发表刊物： ACS APPLIED MATERIALS & INTERFACES

收录刊物： SCIE、EI、PubMed、Scopus

卷号： 5

期号： 21

页面范围： 11184-11193

ISSN号： 1944-8244

关键字： supercapacitors; graphene; hole; doping

摘要： One great challenge for supercapacitor is to achieve high energy capacity and fast charge/discharge rates simultaneously. Porous graphene with large surface area is a promising candidate for electrode materials of supercapacitor. Using first-principles calculations and non-equilibrium Green's function technique, we have explored the formation energies, mechanical properties, diffusion behaviors and electrical conductance of graphene sheets with various hole defects and/or nitrogen doping.
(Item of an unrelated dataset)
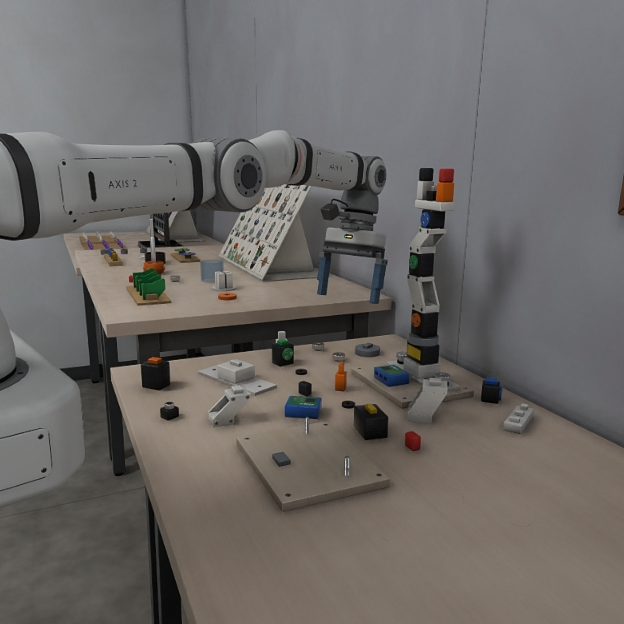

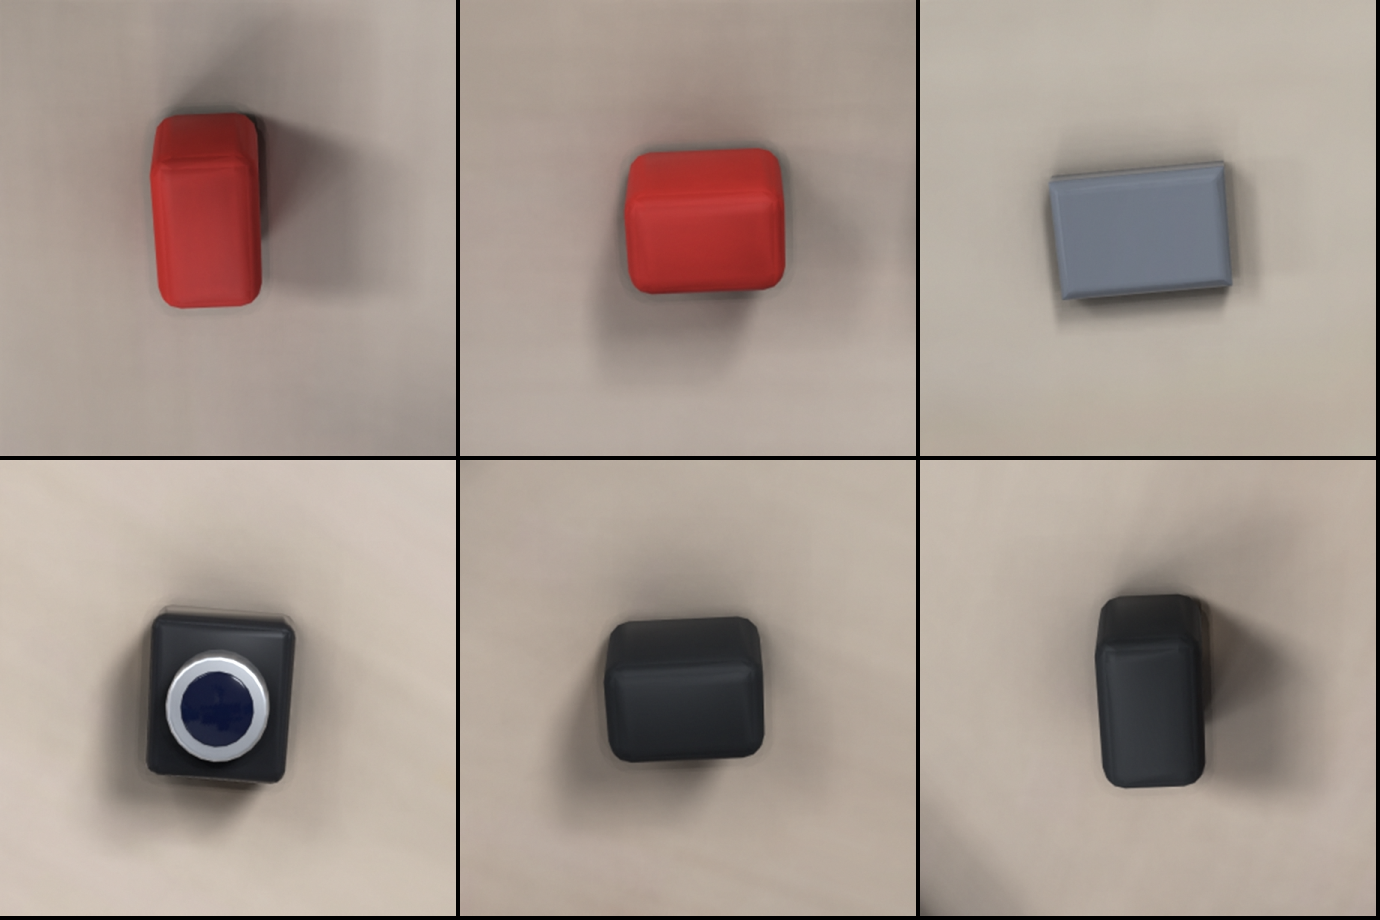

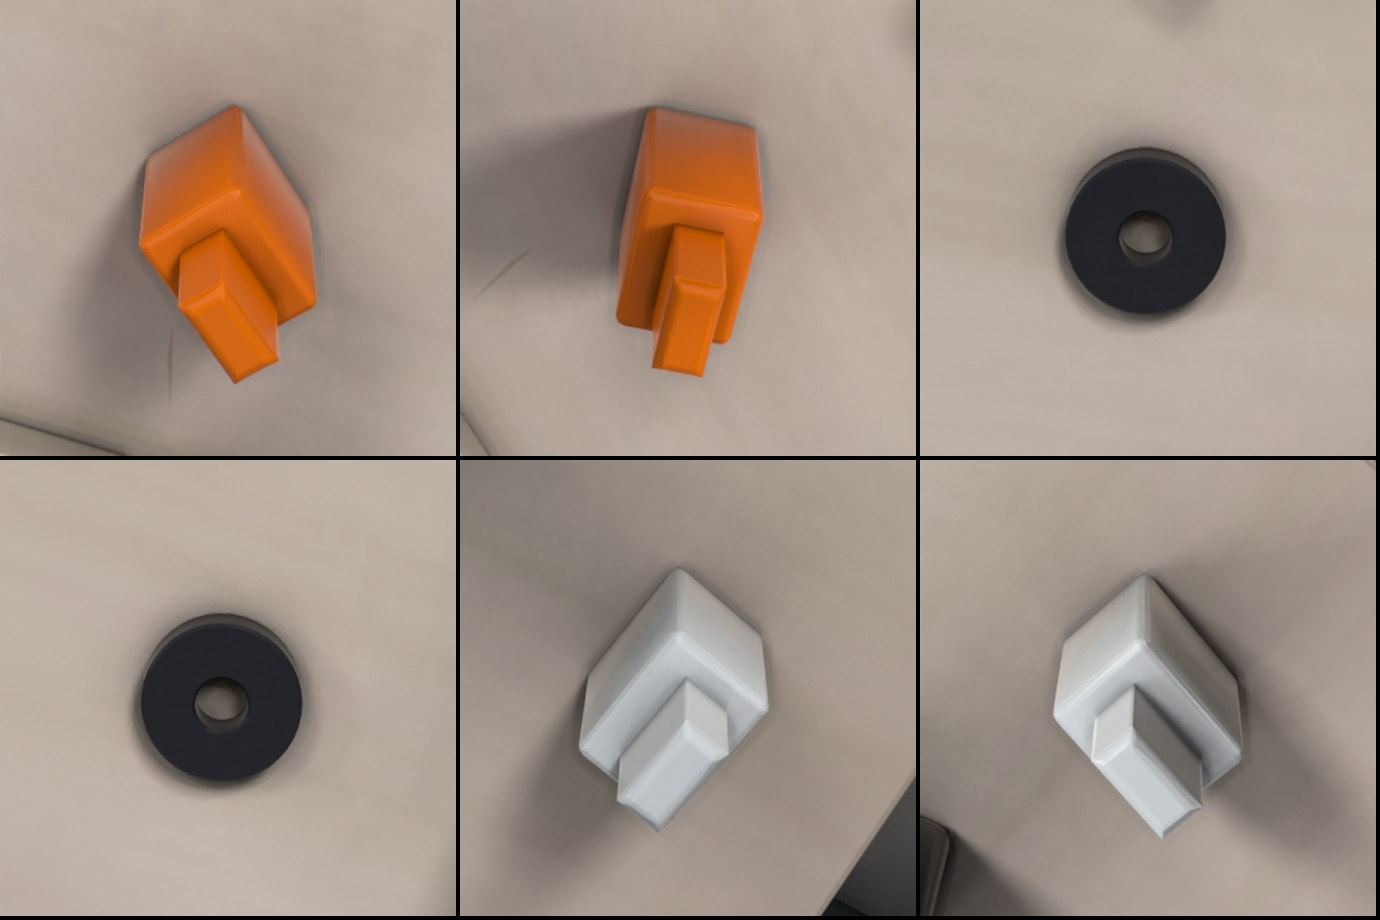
Interestingly, graphene sheets with pyridinic-like holes (especially hexagonal holes) can be more easily doped with nitrogen and still retain the excellent mechanical properties of pristine graphene that is beneficial for the long cycle life. Porous graphene electrode with moderate hole diameter of 4.2-10 angstrom facilitates efficient access of electrolyte and exhibit excellent rate capability. In addition, doping with nitrogen as electron donors or proton attractors leads to charge accumulation and generates higher pseudocapacitance. Transmission coefficients of N-doped graphene sheets with pyridinic-like holes are only moderately reduced with regard to that of pristine geometry parameters. Overall, N-doped graphene with pyridinic-like holes exhibits energy storage in supercapacitor devices.